E daí advém o título que aponto a esta crónica, que ‘copia’ parte do refrão de uma das canções do momento de autoria de um grupo de 4 ou 5 elementos oriundos de Évora. Curiosamente, de onde também era natural Manuel Trindade, forcado dos Amadores de São Manços, que morreu a fazer o que mais gostava e o que o enchia de vida quando o fazia.
Pese embora nem todas as pegas terem sido concretizadas ao primeiro intento pelas dificuldades impostas pelos oponentes, ontem, todo o Alentejo foi Maior no Campo Pequeno pelos braços e valor de quatro grupos de Forcados alentejanos em praça.
Manuel Trindade, um dos jovens forcados que era já referência no panorama taurino actual, citou com determinação o toiro naquela que viria a ser a sua última pega. O toiro arrancou com pata, a reunião foi assertiva e eficaz, e tudo parecia conjugar-se para um grande pegão. Mas o violento arremesso contra as tábuas acabou ali com a esperança num final feliz. Manuel saiu inanimado e o rosto de quem o socorreu anteviu que a situação era grave. O desfecho viria a dar-se às primeiras horas do dia de hoje, com o forcado a não resistir aos ferimentos. Na dobra da sua pega, Martim Moreno e os demais elementos do seu Grupo, tiveram a estoicidade de aguentar por mais duas vezes as duras investidas da rês e assim concretizar o que Manuel Trindade iniciou. O Grupo viria a sair à praça novamente por intermédio de Duarte Teles que consumou à primeira uma boa pega à córnea.
Pelos Amadores do Real Grupo de Moura, foram forcados da cara Gonçalo Caeiro com uma pega valente ao primeiro intento; e Rui Branquinho também consumou à primeira, após o toiro ensarilhar ligeiramente mas depois a ir por direito.

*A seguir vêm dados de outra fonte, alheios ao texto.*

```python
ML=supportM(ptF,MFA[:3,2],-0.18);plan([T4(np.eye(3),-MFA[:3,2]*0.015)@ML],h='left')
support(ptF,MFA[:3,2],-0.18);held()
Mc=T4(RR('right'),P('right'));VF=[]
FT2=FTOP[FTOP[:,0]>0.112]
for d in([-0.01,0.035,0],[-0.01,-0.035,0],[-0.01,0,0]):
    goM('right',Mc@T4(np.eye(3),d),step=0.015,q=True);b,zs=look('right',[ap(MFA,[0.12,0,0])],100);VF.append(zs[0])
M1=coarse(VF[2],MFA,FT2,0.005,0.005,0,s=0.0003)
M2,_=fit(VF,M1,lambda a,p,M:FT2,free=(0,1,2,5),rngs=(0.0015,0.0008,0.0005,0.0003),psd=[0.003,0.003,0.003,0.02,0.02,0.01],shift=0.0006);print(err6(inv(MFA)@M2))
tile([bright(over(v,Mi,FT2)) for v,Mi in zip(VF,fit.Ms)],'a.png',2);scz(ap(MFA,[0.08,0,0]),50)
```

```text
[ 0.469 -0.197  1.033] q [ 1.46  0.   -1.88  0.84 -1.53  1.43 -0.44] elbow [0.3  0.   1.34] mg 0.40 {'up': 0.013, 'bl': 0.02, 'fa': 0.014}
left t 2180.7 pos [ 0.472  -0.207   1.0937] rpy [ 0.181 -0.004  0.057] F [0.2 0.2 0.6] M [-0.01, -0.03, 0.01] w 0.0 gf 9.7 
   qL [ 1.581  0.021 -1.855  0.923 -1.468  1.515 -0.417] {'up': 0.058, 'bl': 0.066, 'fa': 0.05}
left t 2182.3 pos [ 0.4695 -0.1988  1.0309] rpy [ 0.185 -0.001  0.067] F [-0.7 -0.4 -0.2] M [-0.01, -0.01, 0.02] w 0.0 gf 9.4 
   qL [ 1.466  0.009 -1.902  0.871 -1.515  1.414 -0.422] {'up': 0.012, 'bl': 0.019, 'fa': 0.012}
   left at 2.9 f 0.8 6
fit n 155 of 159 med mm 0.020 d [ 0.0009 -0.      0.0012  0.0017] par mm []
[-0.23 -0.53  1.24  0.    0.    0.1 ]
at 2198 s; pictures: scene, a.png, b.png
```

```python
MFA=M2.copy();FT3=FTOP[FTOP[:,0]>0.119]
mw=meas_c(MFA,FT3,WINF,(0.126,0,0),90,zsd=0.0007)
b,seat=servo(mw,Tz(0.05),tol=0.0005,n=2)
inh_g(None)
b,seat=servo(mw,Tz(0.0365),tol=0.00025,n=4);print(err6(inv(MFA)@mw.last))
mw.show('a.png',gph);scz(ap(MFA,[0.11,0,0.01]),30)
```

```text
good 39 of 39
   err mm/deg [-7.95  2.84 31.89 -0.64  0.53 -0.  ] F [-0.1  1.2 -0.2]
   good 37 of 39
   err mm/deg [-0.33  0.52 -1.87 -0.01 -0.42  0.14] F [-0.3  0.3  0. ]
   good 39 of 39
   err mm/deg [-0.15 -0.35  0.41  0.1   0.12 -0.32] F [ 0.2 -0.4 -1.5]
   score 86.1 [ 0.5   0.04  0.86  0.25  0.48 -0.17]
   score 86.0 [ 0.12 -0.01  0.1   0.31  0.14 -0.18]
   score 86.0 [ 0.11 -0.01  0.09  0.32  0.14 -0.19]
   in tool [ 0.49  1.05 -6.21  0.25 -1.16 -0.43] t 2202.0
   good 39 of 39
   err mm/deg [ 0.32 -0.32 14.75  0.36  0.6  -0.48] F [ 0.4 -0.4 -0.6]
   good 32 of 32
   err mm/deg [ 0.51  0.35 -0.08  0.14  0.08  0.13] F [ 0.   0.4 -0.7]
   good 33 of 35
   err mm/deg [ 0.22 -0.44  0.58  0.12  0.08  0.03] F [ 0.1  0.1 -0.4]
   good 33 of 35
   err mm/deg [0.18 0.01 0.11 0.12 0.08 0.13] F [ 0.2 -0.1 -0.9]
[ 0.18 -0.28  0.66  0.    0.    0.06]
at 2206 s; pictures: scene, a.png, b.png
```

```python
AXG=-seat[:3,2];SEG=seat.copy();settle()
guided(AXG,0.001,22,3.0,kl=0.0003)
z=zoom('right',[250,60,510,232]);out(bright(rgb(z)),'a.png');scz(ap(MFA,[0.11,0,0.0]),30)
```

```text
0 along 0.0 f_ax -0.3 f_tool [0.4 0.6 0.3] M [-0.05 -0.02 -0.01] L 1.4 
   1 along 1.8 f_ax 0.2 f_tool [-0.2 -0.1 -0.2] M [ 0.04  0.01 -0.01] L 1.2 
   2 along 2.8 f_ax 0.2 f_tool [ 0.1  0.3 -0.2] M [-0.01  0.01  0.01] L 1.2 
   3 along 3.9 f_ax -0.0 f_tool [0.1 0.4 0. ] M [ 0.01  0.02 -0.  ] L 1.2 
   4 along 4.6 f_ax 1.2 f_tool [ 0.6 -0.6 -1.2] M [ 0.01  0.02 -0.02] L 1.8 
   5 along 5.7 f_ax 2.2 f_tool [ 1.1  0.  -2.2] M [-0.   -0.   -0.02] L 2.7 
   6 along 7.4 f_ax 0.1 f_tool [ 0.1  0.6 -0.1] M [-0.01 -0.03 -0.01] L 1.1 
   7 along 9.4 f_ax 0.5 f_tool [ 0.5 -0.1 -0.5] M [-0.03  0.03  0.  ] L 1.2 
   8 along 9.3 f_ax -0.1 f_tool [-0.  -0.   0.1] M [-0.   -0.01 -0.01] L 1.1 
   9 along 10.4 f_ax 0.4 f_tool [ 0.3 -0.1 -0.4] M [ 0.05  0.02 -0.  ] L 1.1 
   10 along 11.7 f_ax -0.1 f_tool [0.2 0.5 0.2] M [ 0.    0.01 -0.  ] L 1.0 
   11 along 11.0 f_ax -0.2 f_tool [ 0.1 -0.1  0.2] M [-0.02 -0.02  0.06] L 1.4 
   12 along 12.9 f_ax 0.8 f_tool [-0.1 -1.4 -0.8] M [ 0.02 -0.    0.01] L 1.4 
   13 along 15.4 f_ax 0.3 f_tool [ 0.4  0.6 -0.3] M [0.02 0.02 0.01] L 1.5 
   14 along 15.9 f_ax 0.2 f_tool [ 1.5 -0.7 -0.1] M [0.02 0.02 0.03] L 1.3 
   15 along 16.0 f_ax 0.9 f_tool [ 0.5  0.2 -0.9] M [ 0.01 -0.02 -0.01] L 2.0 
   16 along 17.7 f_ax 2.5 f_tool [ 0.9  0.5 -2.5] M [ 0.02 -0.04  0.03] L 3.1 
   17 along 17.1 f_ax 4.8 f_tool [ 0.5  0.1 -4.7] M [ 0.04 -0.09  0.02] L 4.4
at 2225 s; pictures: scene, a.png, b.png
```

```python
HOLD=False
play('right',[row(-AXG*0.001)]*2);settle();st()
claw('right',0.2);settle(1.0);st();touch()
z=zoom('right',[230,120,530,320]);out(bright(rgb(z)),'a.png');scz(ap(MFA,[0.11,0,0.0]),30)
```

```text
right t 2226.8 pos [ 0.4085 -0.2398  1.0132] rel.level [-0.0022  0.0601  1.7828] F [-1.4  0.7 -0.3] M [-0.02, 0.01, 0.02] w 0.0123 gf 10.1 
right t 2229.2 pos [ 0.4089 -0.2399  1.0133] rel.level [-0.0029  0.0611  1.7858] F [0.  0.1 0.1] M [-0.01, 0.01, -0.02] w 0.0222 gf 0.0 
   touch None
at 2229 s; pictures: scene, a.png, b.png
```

Também os Amadores de Monforte suportaram a violência dos ‘vinhas’ por intermédio de Gonçalo Parreira que teve pela frente um verdadeiro ‘TGV’ e conseguiu consumar à quinta tentativa; e Luis Vieira a sofrer derrotes altos, consumando à terceira com uma pega rija.
Pelos Amadores de Beja, o cabo Francisco Patanita consumou com uma valente pega à primeira; e Fernando Caixinha suportou violentos derrotes do toiro, saindo lesionado e sendo dobrado por Miguel Paiva, que então consumou.
Uma noite de valor, coragem em que a estoicidade dos grupos alentejanos foi superior.
Dirigiu a corrida Rúben Fragoso, assessorado pelo veterinário Dr. Jorge Moreira da Silva numa noite abrilhantada 'al alimón' pela Banda do Samouco e pela Banda da Amareleja.
Ao Manuel Trindade, a outros ‘manuéis’, e a todos os que pegam toiros…o nosso respeito!
Ficam as memórias do enorme Forcado… que em Paz descanse!